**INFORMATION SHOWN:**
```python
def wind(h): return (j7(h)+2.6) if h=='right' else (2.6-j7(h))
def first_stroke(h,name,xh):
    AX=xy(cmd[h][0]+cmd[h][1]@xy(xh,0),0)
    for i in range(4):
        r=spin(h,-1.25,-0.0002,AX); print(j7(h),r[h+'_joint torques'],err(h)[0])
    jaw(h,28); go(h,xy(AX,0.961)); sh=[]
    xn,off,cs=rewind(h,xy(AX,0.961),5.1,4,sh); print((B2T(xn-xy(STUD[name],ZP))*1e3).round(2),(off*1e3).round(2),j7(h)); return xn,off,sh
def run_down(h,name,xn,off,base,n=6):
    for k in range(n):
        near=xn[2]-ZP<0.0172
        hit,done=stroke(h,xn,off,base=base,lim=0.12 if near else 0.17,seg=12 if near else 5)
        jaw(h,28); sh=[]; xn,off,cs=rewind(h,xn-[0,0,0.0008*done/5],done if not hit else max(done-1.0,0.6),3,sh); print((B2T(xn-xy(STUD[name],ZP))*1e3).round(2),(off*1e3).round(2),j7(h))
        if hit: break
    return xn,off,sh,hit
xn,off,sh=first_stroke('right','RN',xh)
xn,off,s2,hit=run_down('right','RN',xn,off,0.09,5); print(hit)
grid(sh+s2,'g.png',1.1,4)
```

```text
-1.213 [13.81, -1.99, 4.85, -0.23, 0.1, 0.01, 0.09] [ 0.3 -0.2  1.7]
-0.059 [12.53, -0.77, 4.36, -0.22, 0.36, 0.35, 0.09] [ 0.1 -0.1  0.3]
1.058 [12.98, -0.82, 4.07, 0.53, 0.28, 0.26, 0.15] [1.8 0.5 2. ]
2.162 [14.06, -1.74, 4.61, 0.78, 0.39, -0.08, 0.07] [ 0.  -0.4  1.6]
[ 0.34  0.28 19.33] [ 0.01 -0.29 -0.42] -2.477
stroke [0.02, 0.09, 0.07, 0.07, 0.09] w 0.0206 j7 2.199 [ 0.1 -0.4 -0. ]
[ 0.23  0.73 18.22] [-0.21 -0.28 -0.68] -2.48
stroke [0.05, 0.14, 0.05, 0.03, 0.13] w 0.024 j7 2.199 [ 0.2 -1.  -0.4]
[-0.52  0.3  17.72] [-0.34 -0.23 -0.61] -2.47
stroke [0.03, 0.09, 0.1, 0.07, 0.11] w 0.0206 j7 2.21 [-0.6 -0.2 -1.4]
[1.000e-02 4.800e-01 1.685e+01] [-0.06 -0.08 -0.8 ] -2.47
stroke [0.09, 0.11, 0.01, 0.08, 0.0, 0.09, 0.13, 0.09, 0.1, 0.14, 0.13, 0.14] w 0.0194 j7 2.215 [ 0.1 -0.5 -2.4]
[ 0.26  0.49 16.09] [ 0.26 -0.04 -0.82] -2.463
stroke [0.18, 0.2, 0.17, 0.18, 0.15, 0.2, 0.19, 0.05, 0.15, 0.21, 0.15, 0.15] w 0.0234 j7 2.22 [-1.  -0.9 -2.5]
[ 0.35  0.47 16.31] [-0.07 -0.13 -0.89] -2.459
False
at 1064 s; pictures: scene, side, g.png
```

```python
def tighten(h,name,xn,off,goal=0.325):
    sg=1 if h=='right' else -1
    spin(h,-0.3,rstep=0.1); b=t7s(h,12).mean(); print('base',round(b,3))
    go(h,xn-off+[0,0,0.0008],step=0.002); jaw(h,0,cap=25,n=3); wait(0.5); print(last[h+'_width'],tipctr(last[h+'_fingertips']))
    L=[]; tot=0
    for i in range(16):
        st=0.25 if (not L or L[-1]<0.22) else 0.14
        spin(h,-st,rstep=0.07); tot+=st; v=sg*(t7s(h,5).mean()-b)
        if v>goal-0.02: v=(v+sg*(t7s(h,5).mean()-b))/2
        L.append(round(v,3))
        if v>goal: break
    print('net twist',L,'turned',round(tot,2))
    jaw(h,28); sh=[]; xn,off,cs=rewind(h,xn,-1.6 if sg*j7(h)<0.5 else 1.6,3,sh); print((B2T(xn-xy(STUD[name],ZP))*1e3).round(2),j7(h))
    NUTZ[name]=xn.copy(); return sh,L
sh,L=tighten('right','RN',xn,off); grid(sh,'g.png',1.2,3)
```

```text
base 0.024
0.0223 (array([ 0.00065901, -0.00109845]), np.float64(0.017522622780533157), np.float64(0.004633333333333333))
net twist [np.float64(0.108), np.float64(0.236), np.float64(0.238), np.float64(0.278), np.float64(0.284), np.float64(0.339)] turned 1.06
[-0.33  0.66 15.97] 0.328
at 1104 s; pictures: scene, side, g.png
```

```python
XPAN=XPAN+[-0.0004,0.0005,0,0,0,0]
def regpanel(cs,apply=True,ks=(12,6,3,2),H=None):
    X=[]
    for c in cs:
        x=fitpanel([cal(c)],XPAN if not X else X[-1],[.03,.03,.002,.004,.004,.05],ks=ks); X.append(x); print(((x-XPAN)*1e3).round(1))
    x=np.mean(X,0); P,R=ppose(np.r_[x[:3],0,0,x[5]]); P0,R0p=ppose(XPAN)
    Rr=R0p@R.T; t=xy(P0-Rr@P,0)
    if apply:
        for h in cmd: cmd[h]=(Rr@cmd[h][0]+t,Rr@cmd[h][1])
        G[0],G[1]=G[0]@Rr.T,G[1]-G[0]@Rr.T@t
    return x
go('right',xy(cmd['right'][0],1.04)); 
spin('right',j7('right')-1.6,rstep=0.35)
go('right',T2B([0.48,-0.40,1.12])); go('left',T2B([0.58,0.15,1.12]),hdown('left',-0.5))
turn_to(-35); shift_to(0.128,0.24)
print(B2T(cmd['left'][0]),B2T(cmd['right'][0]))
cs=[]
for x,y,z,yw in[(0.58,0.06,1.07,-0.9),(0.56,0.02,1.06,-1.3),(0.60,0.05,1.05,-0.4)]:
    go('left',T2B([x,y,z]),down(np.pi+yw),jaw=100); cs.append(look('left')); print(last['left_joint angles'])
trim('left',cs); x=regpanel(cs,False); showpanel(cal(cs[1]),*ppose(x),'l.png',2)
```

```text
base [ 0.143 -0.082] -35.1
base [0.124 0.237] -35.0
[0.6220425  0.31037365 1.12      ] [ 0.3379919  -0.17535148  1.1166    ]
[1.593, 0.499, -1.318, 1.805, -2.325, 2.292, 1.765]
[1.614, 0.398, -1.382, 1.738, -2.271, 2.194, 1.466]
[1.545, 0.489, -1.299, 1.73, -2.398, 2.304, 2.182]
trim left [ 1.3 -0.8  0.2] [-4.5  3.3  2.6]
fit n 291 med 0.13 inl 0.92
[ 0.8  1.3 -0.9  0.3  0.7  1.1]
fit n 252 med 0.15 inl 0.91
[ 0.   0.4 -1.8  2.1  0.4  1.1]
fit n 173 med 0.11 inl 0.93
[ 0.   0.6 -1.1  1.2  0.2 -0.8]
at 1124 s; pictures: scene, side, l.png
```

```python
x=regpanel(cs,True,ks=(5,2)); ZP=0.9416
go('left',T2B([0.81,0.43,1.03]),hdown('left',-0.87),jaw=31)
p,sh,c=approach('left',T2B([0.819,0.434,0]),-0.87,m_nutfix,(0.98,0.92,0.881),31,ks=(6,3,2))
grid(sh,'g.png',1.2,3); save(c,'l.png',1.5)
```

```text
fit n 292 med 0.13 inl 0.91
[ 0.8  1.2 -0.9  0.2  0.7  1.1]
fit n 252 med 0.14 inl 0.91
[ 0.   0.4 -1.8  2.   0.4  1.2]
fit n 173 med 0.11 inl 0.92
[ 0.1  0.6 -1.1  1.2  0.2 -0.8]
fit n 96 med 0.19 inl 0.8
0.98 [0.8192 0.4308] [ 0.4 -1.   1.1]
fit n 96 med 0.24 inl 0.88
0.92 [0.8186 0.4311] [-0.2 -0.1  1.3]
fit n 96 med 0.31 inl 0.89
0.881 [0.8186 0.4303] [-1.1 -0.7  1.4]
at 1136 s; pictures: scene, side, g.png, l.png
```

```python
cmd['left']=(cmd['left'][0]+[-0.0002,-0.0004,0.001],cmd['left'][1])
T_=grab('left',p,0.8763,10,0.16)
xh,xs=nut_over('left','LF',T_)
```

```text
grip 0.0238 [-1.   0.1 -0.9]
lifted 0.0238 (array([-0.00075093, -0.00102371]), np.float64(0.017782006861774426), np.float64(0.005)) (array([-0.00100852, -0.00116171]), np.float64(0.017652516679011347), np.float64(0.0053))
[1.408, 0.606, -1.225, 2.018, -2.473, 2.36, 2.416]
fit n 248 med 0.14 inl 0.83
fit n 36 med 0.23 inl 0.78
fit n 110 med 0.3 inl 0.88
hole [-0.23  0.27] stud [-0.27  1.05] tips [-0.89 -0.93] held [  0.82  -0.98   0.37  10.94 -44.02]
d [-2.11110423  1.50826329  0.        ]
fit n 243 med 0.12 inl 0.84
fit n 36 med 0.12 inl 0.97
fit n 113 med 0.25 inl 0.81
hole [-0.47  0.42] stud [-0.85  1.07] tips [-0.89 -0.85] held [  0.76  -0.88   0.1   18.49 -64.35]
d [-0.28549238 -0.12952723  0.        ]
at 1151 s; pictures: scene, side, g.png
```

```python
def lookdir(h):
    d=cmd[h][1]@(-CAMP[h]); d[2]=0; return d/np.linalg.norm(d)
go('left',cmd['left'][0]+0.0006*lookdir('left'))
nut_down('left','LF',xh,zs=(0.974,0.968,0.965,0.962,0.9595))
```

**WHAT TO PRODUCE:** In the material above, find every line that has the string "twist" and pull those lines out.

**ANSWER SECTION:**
    print('net twist',L,'turned',round(tot,2))
net twist [np.float64(0.108), np.float64(0.236), np.float64(0.238), np.float64(0.278), np.float64(0.284), np.float64(0.339)] turned 1.06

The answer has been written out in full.